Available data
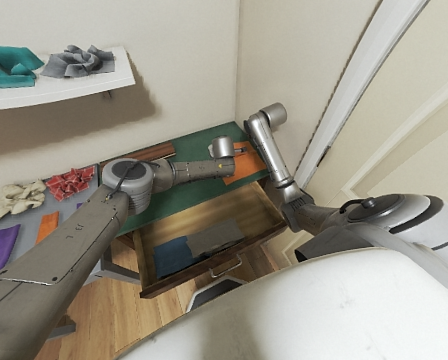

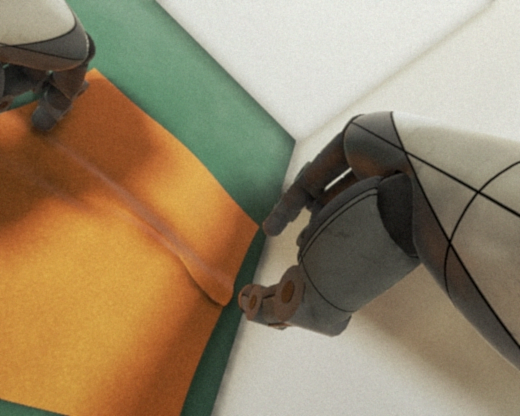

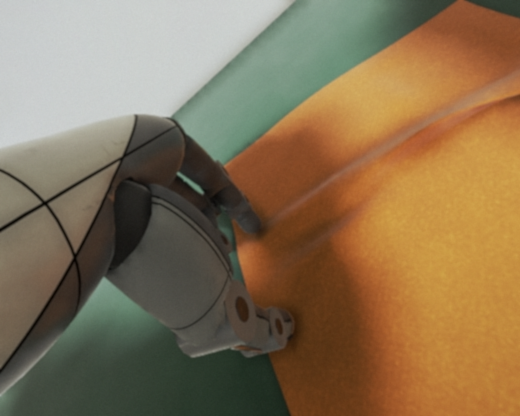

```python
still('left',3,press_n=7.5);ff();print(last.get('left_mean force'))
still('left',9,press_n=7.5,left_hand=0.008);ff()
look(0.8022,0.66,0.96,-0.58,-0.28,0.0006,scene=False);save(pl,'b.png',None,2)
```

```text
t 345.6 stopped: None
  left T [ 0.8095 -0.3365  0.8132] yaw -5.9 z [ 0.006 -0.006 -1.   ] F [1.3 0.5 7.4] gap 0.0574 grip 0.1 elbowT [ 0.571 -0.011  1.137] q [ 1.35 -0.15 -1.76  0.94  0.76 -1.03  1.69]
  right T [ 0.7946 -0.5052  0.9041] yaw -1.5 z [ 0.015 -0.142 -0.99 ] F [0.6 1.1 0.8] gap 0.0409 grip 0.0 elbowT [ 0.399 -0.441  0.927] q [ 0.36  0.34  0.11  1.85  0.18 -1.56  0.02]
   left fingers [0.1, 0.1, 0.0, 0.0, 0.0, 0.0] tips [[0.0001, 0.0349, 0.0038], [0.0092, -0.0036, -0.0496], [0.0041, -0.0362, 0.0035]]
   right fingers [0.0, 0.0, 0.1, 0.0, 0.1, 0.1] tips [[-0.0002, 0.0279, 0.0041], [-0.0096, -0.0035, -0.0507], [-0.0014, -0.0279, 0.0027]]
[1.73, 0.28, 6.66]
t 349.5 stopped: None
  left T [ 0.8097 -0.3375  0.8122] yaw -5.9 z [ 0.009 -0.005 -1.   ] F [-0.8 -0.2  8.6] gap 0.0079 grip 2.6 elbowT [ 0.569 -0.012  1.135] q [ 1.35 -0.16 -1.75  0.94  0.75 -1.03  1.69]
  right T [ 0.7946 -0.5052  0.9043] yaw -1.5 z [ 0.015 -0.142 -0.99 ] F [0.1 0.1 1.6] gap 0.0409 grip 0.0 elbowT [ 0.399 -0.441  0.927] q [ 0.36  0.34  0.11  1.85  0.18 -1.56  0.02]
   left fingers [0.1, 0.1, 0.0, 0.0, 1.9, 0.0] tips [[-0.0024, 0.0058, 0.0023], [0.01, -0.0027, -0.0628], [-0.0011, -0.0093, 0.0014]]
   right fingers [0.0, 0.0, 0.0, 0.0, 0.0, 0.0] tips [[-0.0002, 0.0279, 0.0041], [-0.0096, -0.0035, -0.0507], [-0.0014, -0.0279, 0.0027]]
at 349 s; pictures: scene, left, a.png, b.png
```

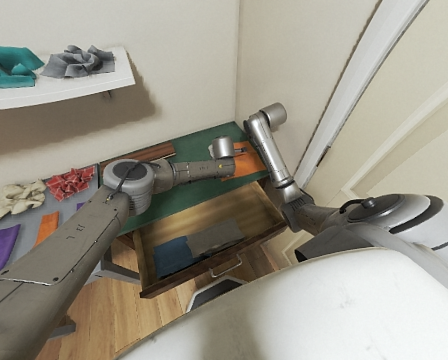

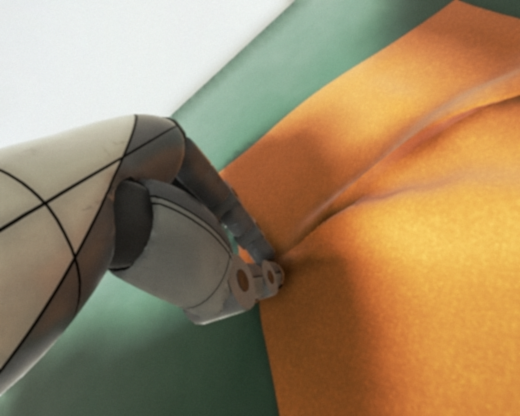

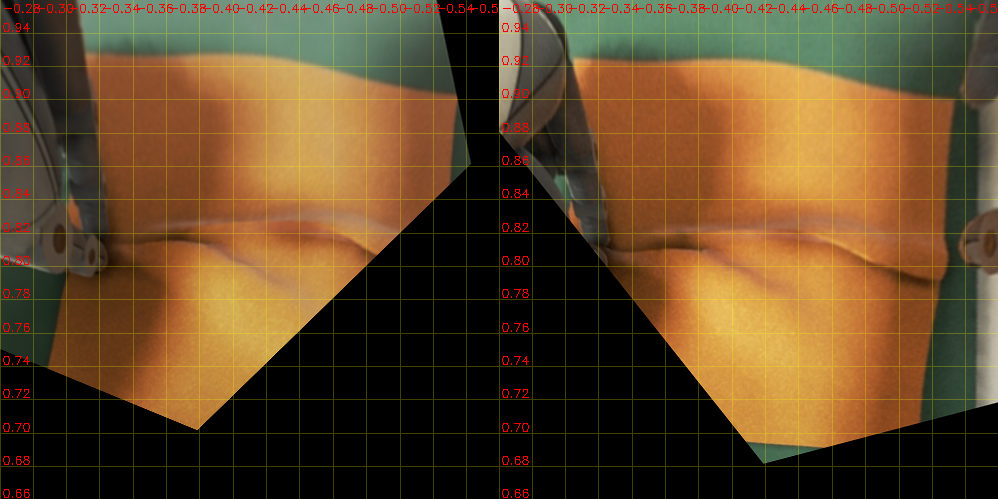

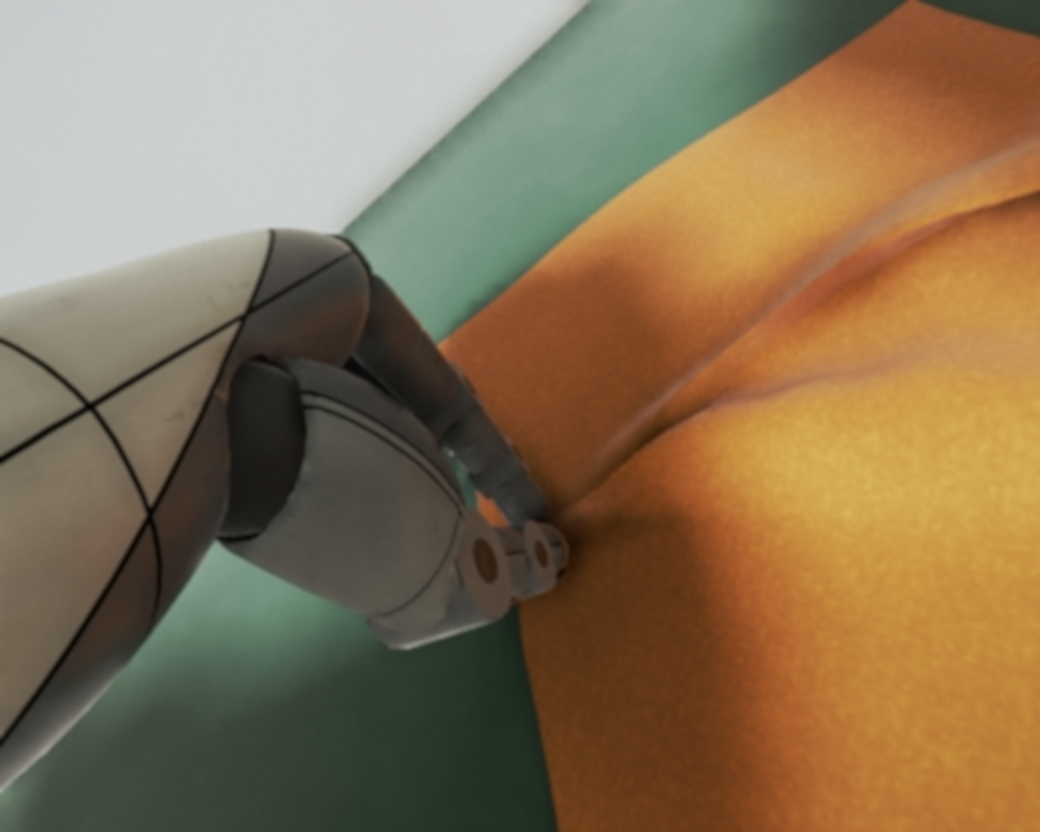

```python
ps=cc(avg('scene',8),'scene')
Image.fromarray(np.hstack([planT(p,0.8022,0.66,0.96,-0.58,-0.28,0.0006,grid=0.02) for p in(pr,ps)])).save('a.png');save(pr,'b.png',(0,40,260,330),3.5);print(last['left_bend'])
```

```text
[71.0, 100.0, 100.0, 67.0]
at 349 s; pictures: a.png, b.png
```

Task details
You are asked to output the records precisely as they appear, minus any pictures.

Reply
```python
still('left',3,press_n=7.5);ff();print(last.get('left_mean force'))
still('left',9,press_n=7.5,left_hand=0.008);ff()
look(0.8022,0.66,0.96,-0.58,-0.28,0.0006,scene=False);save(pl,'b.png',None,2)
```

```text
t 345.6 stopped: None
  left T [ 0.8095 -0.3365  0.8132] yaw -5.9 z [ 0.006 -0.006 -1.   ] F [1.3 0.5 7.4] gap 0.0574 grip 0.1 elbowT [ 0.571 -0.011  1.137] q [ 1.35 -0.15 -1.76  0.94  0.76 -1.03  1.69]
  right T [ 0.7946 -0.5052  0.9041] yaw -1.5 z [ 0.015 -0.142 -0.99 ] F [0.6 1.1 0.8] gap 0.0409 grip 0.0 elbowT [ 0.399 -0.441  0.927] q [ 0.36  0.34  0.11  1.85  0.18 -1.56  0.02]
   left fingers [0.1, 0.1, 0.0, 0.0, 0.0, 0.0] tips [[0.0001, 0.0349, 0.0038], [0.0092, -0.0036, -0.0496], [0.0041, -0.0362, 0.0035]]
   right fingers [0.0, 0.0, 0.1, 0.0, 0.1, 0.1] tips [[-0.0002, 0.0279, 0.0041], [-0.0096, -0.0035, -0.0507], [-0.0014, -0.0279, 0.0027]]
[1.73, 0.28, 6.66]
t 349.5 stopped: None
  left T [ 0.8097 -0.3375  0.8122] yaw -5.9 z [ 0.009 -0.005 -1.   ] F [-0.8 -0.2  8.6] gap 0.0079 grip 2.6 elbowT [ 0.569 -0.012  1.135] q [ 1.35 -0.16 -1.75  0.94  0.75 -1.03  1.69]
  right T [ 0.7946 -0.5052  0.9043] yaw -1.5 z [ 0.015 -0.142 -0.99 ] F [0.1 0.1 1.6] gap 0.0409 grip 0.0 elbowT [ 0.399 -0.441  0.927] q [ 0.36  0.34  0.11  1.85  0.18 -1.56  0.02]
   left fingers [0.1, 0.1, 0.0, 0.0, 1.9, 0.0] tips [[-0.0024, 0.0058, 0.0023], [0.01, -0.0027, -0.0628], [-0.0011, -0.0093, 0.0014]]
   right fingers [0.0, 0.0, 0.0, 0.0, 0.0, 0.0] tips [[-0.0002, 0.0279, 0.0041], [-0.0096, -0.0035, -0.0507], [-0.0014, -0.0279, 0.0027]]
at 349 s; pictures: scene, left, a.png, b.png
```





```python
ps=cc(avg('scene',8),'scene')
Image.fromarray(np.hstack([planT(p,0.8022,0.66,0.96,-0.58,-0.28,0.0006,grid=0.02) for p in(pr,ps)])).save('a.png');save(pr,'b.png',(0,40,260,330),3.5);print(last['left_bend'])
```

```text
[71.0, 100.0, 100.0, 67.0]
at 349 s; pictures: a.png, b.png
```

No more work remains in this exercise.